Researchers wonder how the new look of news is affecting viewers. Maria Elizabeth Grabe, a telecommunications professor at Indiana University at Bloomington, co-authored a study on the impact of sexualization on news viewership. She found that the more “sexualized” a female anchor is, (i.e., bold makeup and clingy clothes), the less likely male viewers are to remember the news. For her 2011 study, a 24-year-old anchor read the same news broadcast twice, once in androgynous, loose-fitting clothing and little makeup and again while wearing bold makeup and attire that accentuated her waist-to-hip ratio. Viewers found the sexualized anchor less credible, but women remembered more from the sexualized anchor’s broadcast, indicating a gender gap in how viewers remember news content.

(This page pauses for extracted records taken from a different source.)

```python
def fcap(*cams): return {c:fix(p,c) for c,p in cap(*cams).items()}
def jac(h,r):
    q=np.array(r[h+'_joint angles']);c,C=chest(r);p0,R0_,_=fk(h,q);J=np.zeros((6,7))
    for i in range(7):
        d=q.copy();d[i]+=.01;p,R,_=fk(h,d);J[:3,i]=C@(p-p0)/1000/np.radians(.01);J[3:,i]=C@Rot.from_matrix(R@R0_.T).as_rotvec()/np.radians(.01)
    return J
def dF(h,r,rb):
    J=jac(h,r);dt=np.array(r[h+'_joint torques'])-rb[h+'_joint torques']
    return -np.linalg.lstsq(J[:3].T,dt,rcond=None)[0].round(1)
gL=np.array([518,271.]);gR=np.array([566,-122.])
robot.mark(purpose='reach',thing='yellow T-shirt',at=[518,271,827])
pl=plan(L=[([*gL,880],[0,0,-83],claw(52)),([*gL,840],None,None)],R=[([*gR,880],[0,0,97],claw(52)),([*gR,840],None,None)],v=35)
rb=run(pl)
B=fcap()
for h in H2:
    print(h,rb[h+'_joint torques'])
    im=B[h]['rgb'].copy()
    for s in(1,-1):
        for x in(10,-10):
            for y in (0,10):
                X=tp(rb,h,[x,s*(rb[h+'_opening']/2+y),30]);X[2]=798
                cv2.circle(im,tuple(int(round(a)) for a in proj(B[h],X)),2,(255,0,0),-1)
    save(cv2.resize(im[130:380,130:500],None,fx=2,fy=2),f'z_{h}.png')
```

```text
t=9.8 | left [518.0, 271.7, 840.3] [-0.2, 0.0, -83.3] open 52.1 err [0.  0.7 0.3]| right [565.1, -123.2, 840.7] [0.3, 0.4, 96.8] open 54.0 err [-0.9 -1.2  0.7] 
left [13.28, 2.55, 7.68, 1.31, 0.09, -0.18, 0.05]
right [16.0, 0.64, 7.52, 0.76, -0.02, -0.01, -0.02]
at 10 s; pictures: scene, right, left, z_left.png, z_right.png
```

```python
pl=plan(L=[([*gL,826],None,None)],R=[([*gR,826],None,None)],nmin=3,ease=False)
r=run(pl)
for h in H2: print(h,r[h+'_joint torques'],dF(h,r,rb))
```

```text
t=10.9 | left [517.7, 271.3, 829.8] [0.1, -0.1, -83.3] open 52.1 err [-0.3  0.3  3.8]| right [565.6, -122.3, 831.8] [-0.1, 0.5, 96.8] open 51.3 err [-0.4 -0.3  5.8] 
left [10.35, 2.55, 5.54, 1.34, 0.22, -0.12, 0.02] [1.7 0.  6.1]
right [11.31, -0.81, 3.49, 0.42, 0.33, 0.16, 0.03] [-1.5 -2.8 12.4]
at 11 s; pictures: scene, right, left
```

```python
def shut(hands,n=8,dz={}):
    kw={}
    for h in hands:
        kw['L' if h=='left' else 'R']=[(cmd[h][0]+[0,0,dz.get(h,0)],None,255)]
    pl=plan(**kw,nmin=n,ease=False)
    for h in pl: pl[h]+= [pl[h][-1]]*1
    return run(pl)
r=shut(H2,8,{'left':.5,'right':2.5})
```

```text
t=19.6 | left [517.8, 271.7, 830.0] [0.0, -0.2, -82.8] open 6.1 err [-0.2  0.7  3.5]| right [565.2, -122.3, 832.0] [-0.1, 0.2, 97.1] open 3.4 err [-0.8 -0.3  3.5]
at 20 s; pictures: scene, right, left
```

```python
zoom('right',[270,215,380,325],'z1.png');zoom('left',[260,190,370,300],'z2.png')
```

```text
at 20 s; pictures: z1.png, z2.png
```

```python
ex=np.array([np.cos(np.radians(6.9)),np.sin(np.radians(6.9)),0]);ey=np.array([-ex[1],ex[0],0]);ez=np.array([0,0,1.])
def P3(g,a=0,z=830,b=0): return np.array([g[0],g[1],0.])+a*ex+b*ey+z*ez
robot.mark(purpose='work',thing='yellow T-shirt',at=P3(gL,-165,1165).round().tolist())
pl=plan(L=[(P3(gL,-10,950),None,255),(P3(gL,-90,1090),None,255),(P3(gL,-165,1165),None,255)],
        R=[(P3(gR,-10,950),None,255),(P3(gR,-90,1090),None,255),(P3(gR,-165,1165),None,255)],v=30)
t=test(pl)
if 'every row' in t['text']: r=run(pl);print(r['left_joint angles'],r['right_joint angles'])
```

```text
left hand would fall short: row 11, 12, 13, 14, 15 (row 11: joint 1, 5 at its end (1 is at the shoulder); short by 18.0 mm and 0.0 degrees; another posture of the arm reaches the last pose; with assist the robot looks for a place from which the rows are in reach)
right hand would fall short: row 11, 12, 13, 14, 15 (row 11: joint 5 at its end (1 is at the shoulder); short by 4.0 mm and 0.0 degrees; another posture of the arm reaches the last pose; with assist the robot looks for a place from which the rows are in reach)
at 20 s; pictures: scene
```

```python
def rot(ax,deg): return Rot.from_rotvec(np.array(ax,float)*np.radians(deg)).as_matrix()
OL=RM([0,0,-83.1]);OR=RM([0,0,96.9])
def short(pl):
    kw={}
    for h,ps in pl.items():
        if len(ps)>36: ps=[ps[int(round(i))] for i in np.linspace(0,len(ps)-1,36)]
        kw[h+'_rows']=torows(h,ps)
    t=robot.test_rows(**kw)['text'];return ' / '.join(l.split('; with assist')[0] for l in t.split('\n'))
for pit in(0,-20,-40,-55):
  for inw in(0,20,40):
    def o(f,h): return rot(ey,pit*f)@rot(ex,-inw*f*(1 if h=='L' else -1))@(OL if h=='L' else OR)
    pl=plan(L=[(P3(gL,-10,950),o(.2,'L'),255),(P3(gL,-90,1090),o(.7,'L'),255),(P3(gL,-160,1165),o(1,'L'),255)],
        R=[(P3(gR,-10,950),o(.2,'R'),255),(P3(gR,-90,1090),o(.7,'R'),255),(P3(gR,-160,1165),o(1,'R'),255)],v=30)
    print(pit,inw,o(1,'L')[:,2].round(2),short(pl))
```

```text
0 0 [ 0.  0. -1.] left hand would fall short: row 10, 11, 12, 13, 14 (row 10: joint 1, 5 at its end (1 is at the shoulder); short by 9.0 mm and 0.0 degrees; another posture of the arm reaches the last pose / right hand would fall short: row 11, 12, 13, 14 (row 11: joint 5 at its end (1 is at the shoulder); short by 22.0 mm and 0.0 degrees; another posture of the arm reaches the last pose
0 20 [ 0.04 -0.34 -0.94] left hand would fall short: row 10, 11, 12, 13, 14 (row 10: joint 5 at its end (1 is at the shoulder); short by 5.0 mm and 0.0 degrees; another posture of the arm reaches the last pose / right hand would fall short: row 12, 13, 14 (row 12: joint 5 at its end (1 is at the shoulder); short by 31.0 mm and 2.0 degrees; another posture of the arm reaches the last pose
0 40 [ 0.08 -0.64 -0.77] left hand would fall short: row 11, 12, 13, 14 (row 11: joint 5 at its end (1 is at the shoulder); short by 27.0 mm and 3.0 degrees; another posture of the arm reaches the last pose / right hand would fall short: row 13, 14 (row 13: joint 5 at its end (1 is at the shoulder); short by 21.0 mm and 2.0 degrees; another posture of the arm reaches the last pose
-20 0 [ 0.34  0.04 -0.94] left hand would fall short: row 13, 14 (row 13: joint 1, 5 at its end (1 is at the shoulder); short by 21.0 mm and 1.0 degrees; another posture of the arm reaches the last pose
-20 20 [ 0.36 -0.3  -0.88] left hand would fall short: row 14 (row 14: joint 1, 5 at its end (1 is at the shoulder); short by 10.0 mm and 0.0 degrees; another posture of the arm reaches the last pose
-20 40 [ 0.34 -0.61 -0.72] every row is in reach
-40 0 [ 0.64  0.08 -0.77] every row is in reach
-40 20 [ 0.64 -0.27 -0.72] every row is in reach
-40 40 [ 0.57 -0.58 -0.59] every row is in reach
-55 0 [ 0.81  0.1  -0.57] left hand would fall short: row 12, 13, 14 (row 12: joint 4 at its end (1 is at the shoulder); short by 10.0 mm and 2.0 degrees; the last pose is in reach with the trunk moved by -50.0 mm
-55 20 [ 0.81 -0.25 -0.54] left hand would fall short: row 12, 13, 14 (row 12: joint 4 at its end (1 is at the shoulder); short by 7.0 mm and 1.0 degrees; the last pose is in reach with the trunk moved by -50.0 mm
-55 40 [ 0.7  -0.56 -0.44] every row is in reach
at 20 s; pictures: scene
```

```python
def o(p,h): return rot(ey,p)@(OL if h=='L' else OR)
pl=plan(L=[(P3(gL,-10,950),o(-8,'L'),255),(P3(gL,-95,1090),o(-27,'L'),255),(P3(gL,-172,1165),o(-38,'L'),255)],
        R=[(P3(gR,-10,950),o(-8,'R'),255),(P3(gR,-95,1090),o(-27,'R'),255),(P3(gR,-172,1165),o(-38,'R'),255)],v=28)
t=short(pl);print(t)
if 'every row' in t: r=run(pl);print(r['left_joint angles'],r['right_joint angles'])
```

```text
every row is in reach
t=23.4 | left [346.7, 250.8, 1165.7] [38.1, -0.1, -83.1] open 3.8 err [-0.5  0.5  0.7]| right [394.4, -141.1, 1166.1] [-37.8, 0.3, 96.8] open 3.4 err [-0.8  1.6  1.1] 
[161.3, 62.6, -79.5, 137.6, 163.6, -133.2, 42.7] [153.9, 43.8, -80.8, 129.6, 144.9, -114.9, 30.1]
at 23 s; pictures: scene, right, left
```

“The old wisdom of femininity not getting in the way of the news has been thrown out,” Grabe said. “I think the news consultancy business is driving the changes. With cable news networks taking off, it’s all about eyeballs and getting an audience.”
Still, when in doubt, in court or in the presence of breaking news, sleeveless dresses are left hanging in the closet. Candy Crowley and Martha Raddatz both wore traditional black suit jackets for their turns moderating presidential and vice-presidential debates. While the Supreme Court does not require women in the press section to wear suit jackets, they often do, perhaps to show solidarity with their male colleagues, who are required to wear suit and tie when in the chamber covering oral arguments.
Although some anchors, including Brzezinski and O’Donnell, prefer dresses to suits, the new wardrobe poses questions for television’s 20-something newcomers. Will sunny dresses and four-inch heels make them seem unprofessional?
Kayla Tausche, 26, a reporter for CNBC, is a relatively young face on the business network. She balances dressing for television with looking appropriate for source meetings on Wall Street.
“If you’re esteemed, you can wear a bright-coloured dress. But for younger anchors like myself, I worry that wearing bright colours might appear amateur,” Tausche said. She often wears the same sheath dresses that her colleagues wear, but prefers muted colours and tweeds.